Tasked to host a once-in-a-lifetime basketball extravaganza in six years’ time, the Samahang Basketbol ng Pilipinas (SBP) is buckling down to work early as it will send a team to China to observe the 2019 Fiba World Cup preparations.
That is the first step for the Philippines for its joint hosting of the 2023 Fiba World Cup together with Japan and Indonesia.
“We also want to form a team to learn what’s happening in China,” said SBP president Al Panlilio. ”We want send a team there to learn from the good things and mistakes they’re doing that we can apply to us here.”

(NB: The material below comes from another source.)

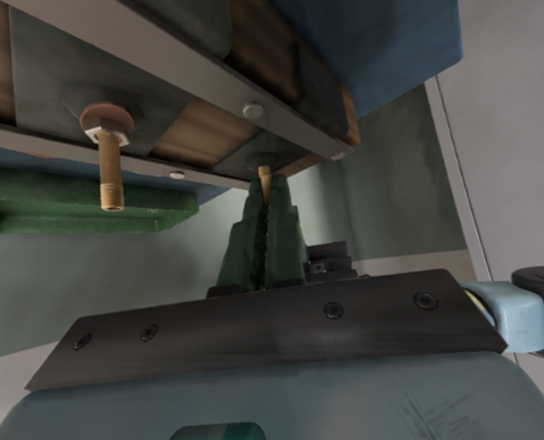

The 2019 event in China will see the games spread out into eight cities, with the oriental power laying the groundwork on the staging of the global basketball exposition under Fiba’s new calendar format.
The joint bid of the three Asian countries promised the Fiba Central Board a bigger and grander edition in 2023.

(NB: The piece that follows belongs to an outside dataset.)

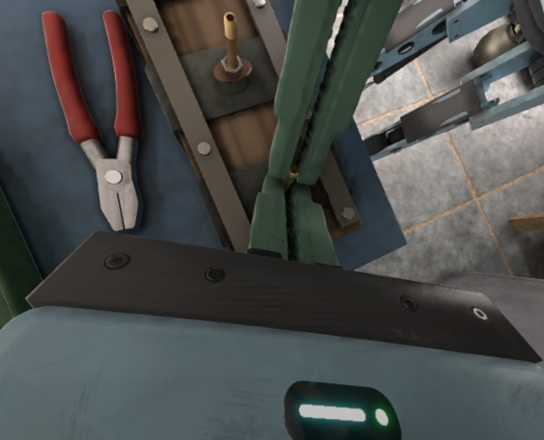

And this early, Panlilio wants to show the international basketball federation that the Philippines-led proposal will walk the walk.
“We celebrated a little bit after winning the bid, but the first thing that we had in mind was work has to start right away,” he said.

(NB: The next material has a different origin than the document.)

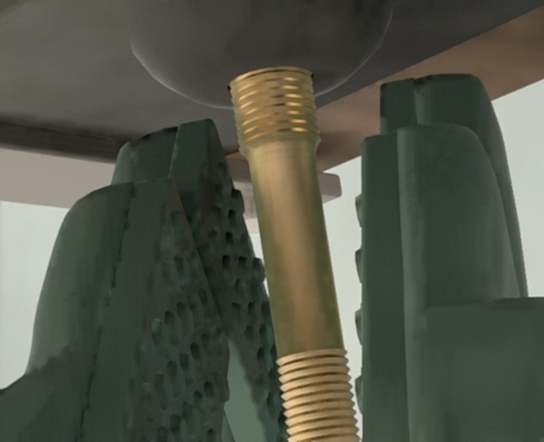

The country will host the Fiba World Cup for the first time since 1978, with majority of the big games being held in Smart Araneta Coliseum and Mall of Asia Arena.
The other half of the group stages will be distributed between Okinawa, Japan and Jakarta, Indonesia, while the final phase of the tourney will be hosted at Philippine Arena in Bocaue, Bulacan.
Despite the enormous preparation the 2023 staging entails, Panlilio is confident that the Philippines’ joint hosting will shatter Fiba attendance records and live up to its promise to the Central Board.
“The highest record of attendance for a Fiba game is 35,000. Meralco and Ginebra went for 54,000, so we believe we can surpass that in the final game if the final game at Philippine Arena is United States versus Gilas. But imagine us in the Finals at the Philippine Arena.”